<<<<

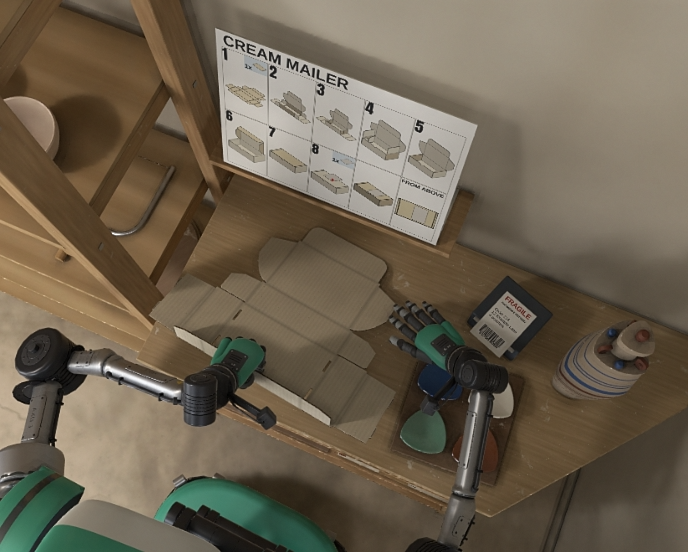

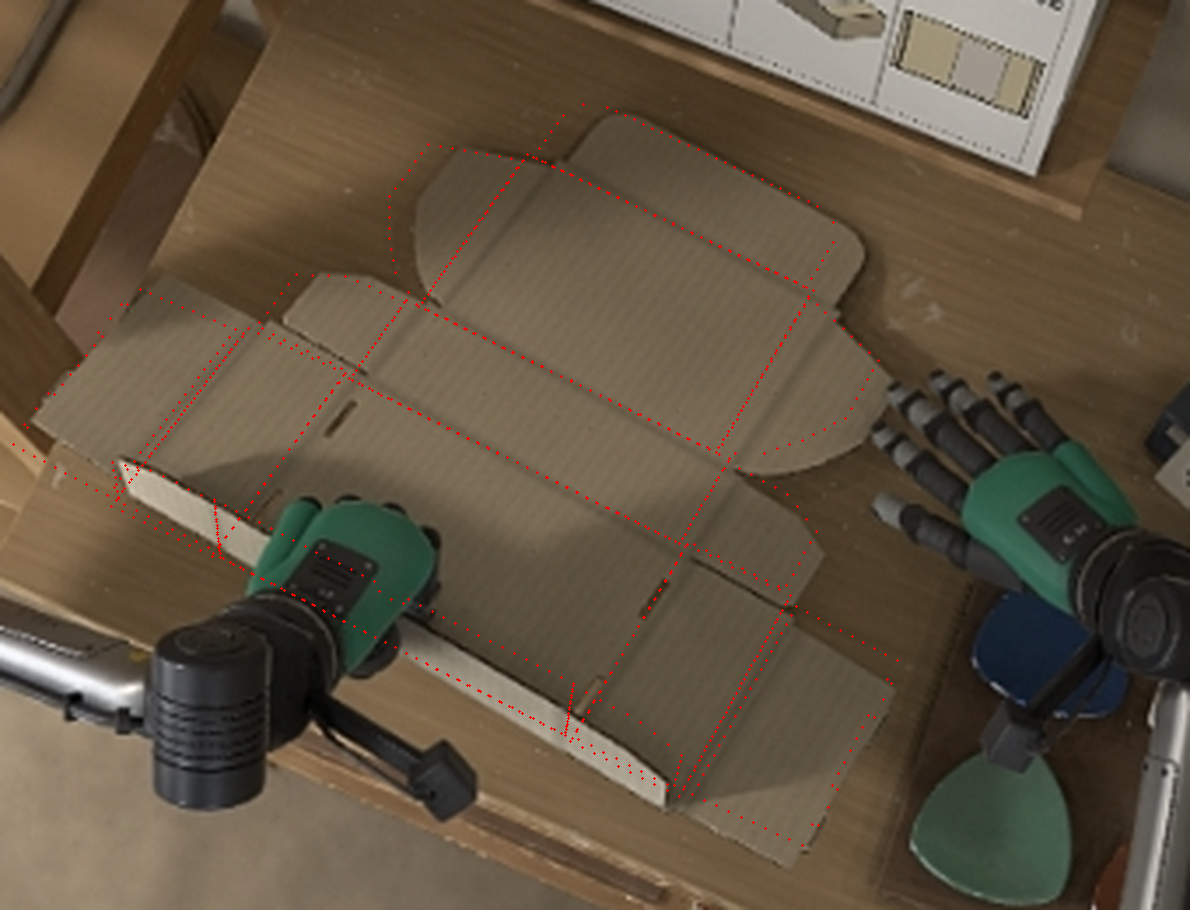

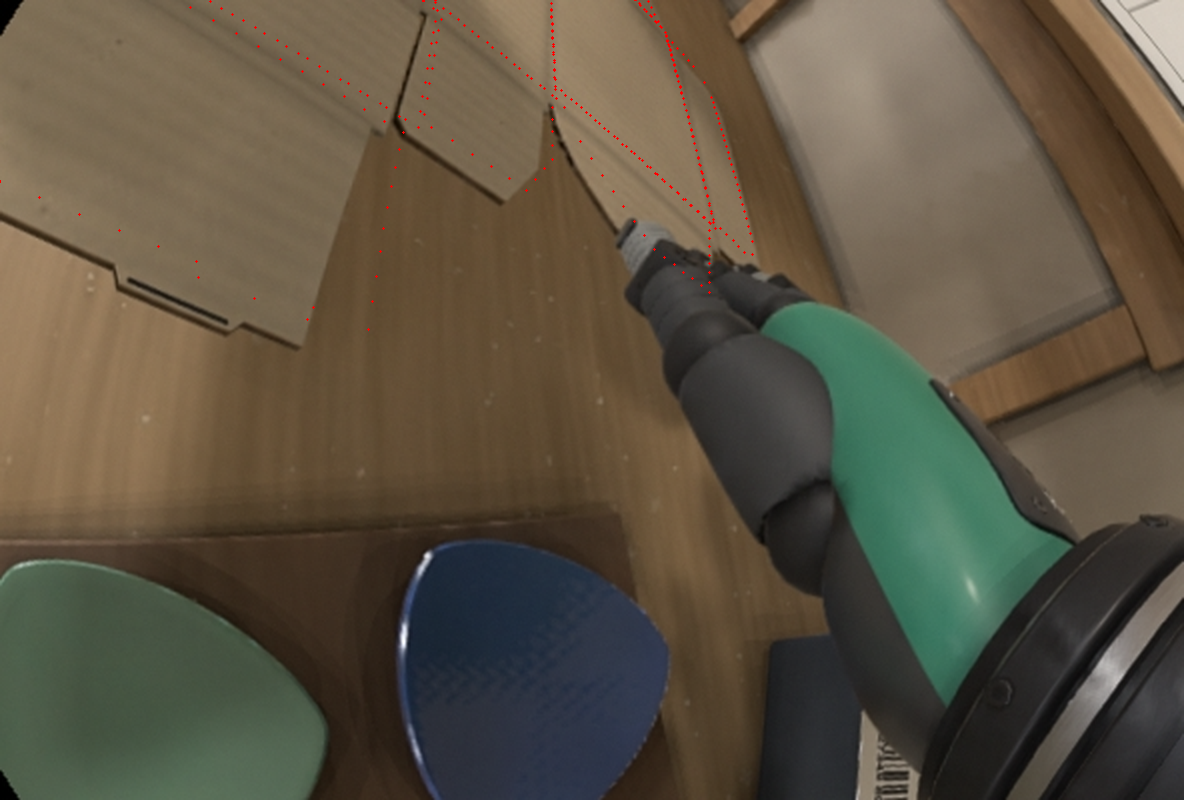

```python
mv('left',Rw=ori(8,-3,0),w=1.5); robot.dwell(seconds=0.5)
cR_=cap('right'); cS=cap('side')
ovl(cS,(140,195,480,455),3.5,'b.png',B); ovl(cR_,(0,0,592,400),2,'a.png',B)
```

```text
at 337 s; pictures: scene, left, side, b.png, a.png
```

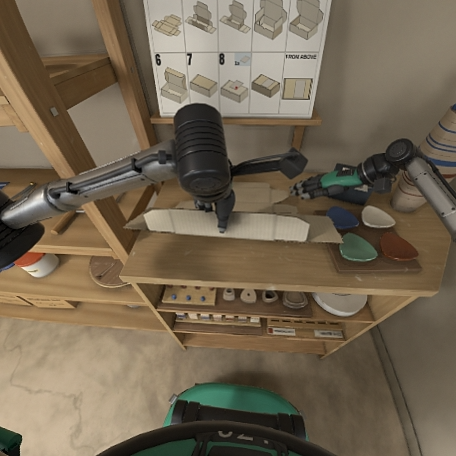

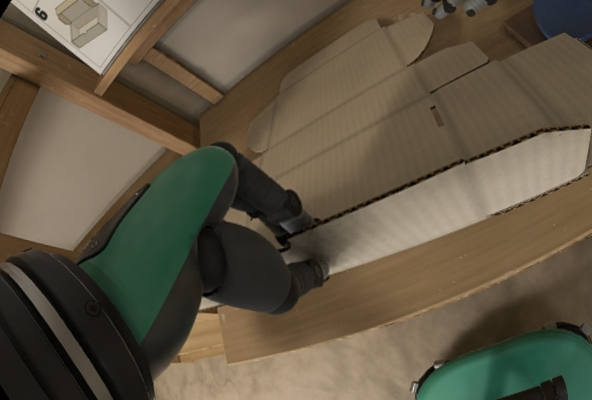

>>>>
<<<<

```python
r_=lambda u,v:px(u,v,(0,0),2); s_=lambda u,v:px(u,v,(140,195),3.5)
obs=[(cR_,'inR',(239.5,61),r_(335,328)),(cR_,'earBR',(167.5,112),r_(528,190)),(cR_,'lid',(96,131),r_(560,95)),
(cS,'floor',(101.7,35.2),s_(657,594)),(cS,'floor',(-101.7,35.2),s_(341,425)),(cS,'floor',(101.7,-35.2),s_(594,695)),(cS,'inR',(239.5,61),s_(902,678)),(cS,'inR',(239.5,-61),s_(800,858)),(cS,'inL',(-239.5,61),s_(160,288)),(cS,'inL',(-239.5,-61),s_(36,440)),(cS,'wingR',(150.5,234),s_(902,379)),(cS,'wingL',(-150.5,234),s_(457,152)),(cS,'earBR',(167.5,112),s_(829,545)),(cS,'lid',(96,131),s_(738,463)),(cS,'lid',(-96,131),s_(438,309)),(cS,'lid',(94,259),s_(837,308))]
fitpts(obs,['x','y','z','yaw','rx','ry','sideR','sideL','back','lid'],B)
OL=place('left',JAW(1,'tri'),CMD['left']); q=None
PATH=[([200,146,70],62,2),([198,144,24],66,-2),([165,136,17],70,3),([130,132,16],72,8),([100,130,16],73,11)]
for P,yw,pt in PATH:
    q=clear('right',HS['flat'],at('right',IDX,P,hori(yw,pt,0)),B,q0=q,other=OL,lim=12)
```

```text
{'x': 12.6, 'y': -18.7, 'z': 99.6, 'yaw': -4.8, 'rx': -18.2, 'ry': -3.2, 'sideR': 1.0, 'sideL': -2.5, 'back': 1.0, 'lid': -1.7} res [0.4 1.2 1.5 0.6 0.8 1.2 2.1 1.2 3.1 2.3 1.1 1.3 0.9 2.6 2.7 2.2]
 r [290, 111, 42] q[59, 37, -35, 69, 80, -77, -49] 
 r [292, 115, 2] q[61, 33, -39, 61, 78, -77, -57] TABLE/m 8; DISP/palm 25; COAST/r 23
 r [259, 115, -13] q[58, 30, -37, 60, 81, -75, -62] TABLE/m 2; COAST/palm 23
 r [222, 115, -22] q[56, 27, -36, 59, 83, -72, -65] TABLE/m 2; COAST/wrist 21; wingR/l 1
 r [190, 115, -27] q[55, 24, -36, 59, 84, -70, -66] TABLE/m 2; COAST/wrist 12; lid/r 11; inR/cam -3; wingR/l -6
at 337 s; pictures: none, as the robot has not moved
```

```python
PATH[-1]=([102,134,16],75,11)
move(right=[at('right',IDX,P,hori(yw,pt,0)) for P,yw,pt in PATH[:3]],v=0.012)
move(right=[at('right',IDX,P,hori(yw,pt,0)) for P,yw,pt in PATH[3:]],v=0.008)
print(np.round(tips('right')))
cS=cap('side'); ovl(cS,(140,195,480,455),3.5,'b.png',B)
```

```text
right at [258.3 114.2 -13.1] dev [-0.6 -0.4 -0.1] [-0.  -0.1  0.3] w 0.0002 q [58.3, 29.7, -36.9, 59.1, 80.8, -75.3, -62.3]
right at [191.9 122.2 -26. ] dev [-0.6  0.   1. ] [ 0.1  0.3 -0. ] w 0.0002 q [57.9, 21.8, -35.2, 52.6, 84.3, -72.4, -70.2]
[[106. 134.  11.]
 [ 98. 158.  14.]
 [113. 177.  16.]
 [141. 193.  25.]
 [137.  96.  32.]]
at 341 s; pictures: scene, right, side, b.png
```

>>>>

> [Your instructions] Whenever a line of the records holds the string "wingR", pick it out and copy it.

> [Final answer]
(cS,'floor',(101.7,35.2),s_(657,594)),(cS,'floor',(-101.7,35.2),s_(341,425)),(cS,'floor',(101.7,-35.2),s_(594,695)),(cS,'inR',(239.5,61),s_(902,678)),(cS,'inR',(239.5,-61),s_(800,858)),(cS,'inL',(-239.5,61),s_(160,288)),(cS,'inL',(-239.5,-61),s_(36,440)),(cS,'wingR',(150.5,234),s_(902,379)),(cS,'wingL',(-150.5,234),s_(457,152)),(cS,'earBR',(167.5,112),s_(829,545)),(cS,'lid',(96,131),s_(738,463)),(cS,'lid',(-96,131),s_(438,309)),(cS,'lid',(94,259),s_(837,308))]
 r [222, 115, -22] q[56, 27, -36, 59, 83, -72, -65] TABLE/m 2; COAST/wrist 21; wingR/l 1
 r [190, 115, -27] q[55, 24, -36, 59, 84, -70, -66] TABLE/m 2; COAST/wrist 12; lid/r 11; inR/cam -3; wingR/l -6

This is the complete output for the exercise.